3. Combine using Bayes’ Theorem (Naive Assumption): For each class C, calculate the value proportional to the posterior probability:

   Score(C) = P(C) * P(x₁|C) * P(x₂|C) * ... * P(xn|C)

   (Multiply the prior by all the individual likelihood densities calculated in step 2).
4. Predict: Choose the class C that has the highest Score(C).

Essentially, it asks: “Based on the typical ‘Age’ and ‘Salary’ distributions we saw for people who did purchase (Class 1), and the distributions for those who didn’t (Class 0), which class does this new person’s ‘Age’ and ‘Salary’ fit better with, considering the overall likelihood of purchase?”

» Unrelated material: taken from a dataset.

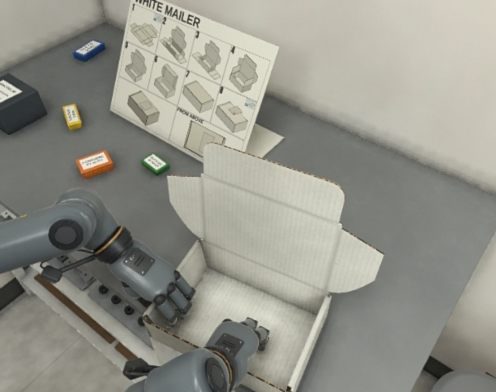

Performance Tips & When to Use GNB

Key Points:

• Check Normality Assumption: While often robust even if violated, GNB works best if your continuous features are roughly normally distributed within each class. Use histograms or statistical tests to check. If features are highly non-normal, consider data transformations (like log or Box-Cox) or a different Naive Bayes variant or another algorithm.
• Independence Assumption: Remember GNB assumes features are independent. If your features are highly correlated, GNB might not perform optimally compared to models that handle correlations.
• Computational Efficiency: GNB is generally very fast to train as it mainly involves calculating means and variances.
• Good Baseline: Due to its speed and simplicity, GNB is often a good baseline model to try early in a classification project.
• Works Well with High Dimensions: It can perform reasonably well even with a large number of features relative to the number of samples, partly due to the independence assumption simplifying calculations.

Gaussian Naive Bayes: Key Takeaways

• Gaussian Naive Bayes (GNB) is a type of Naive Bayes classifier specifically designed for continuous numerical features.
• It assumes that features within each class follow a Gaussian (Normal) distribution.
• It calculates the likelihood P(feature | Class) using the Gaussian PDF formula, based on the mean and variance of the feature for that class learned from training data.
• It still relies on the “naive” assumption that features are conditionally independent given the class.
• Requires calculating mean and variance for each feature per class during “training”.
• Feature scaling is often recommended for numerical stability and better visualization, although GNB handles scales mathematically.
• It’s implemented easily in Scikit-learn using GaussianNB.